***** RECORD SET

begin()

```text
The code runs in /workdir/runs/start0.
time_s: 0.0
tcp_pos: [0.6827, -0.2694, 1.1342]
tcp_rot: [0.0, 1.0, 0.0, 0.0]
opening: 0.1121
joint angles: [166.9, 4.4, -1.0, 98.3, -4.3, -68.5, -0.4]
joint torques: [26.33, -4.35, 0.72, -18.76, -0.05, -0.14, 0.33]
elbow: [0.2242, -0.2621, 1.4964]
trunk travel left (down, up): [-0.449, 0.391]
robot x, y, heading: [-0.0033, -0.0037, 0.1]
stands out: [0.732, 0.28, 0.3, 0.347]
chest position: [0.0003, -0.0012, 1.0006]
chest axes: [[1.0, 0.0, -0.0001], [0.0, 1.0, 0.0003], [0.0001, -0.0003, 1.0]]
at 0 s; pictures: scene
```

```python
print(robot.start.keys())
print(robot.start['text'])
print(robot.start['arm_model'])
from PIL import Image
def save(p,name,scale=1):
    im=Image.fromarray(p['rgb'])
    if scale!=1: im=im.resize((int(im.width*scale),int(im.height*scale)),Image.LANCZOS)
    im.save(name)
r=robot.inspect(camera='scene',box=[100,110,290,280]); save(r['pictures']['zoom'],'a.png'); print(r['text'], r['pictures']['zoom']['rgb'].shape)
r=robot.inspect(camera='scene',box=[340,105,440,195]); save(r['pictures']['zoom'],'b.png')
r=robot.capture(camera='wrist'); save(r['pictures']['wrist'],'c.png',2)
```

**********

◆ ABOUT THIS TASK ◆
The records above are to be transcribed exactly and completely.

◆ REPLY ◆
begin()

```text
The code runs in /workdir/runs/start0.
time_s: 0.0
tcp_pos: [0.6827, -0.2694, 1.1342]
tcp_rot: [0.0, 1.0, 0.0, 0.0]
opening: 0.1121
joint angles: [166.9, 4.4, -1.0, 98.3, -4.3, -68.5, -0.4]
joint torques: [26.33, -4.35, 0.72, -18.76, -0.05, -0.14, 0.33]
elbow: [0.2242, -0.2621, 1.4964]
trunk travel left (down, up): [-0.449, 0.391]
robot x, y, heading: [-0.0033, -0.0037, 0.1]
stands out: [0.732, 0.28, 0.3, 0.347]
chest position: [0.0003, -0.0012, 1.0006]
chest axes: [[1.0, 0.0, -0.0001], [0.0, 1.0, 0.0003], [0.0001, -0.0003, 1.0]]
at 0 s; pictures: scene
```

```python
print(robot.start.keys())
print(robot.start['text'])
print(robot.start['arm_model'])
from PIL import Image
def save(p,name,scale=1):
    im=Image.fromarray(p['rgb'])
    if scale!=1: im=im.resize((int(im.width*scale),int(im.height*scale)),Image.LANCZOS)
    im.save(name)
r=robot.inspect(camera='scene',box=[100,110,290,280]); save(r['pictures']['zoom'],'a.png'); print(r['text'], r['pictures']['zoom']['rgb'].shape)
r=robot.inspect(camera='scene',box=[340,105,440,195]); save(r['pictures']['zoom'],'b.png')
r=robot.capture(camera='wrist'); save(r['pictures']['wrist'],'c.png',2)
```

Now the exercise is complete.